It was a good walk. I hope to build on this, but, for now, racking up about 3500 steps feels about right.
2. Coincidentally, on the same day that Debbie was going to text me and ask me to fix chicken for dinner, I had taken chicken wings out to thaw. Debbie never got around to making her request and was very happy when she saw the package of wings in a bowl of water, thawing.
I cleaned the chicken pieces, dried them off, and heated a drizzle of oil in a pan and then added a pretty good sized chunk of butter. As the butter melted, I floured the chicken and when the butter finished melting, I added about four or five cloves of finely chopped garlic to the pan. I cooked the garlic for about a minute, squeezed some lemon with the butter and garlic, and then I fried the wings.
I also boiled a handful of Yukon golds which we ate with butter and sour cream. Chicken and potatoes for dinner.
It worked!
3. I resumed my private Hal Hartley film festival this evening after Debbie turned in. His second movie, Trust, just like The Unbelievable Truth, featured Adrienne Shelly, again as an unmoored angsty teen ager, Maria. Maria learns she is pregnant. The news triggers a fatal heart attack in her father and her mother, at least temporarily, throws her out of the house.
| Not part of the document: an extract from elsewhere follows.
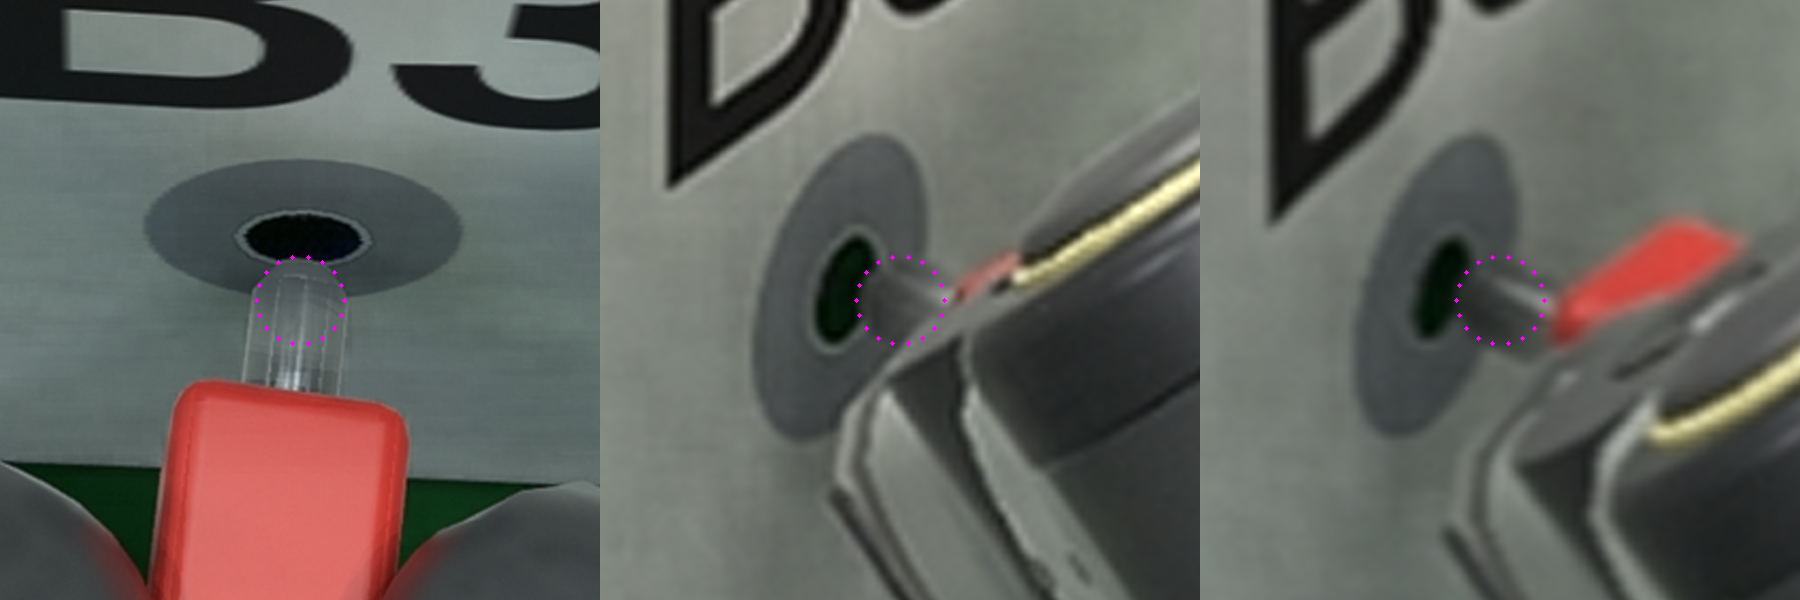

Maria's story runs parallel to the story of Matthew, played by Martin Donovan, who lives with his father, a violent man, in a damaging relationship.
Maria and Martin, both lost souls, both abused at home, meet by chance and the movie tells the story of their platonic relationship, how they navigate the brokenness of their lives, their aimlessness, and their budding devotion to one another.
Right now, I can't quite pin down the point I'm about to make, but Trust made me think of Edward Albee's A Delicate Balance. Albee's play examines the existential angst of middle aged, more affluent suburbanites, not the young, working class Long Island small town characters of Trust, but Hal Hartley and Edward Albee both explore through carefully crafted dialogue the deep uncertainties, insecurities, and fears of their characters, both writers are keenly attuned to the the experiences of human misplacement, alienation, and longing for connection.
The two Hal Hartley movies I've watched so far are darkly comic. They are quirky, philosophical. He's not interested in realism and, at the same time, the inward struggles his characters experience are very real and Hartley mines the shared human experience of feeling and being adrift, puzzled, and alienated, of the confusing and often futile desire to find meaning and purpose, human connection, and commonality.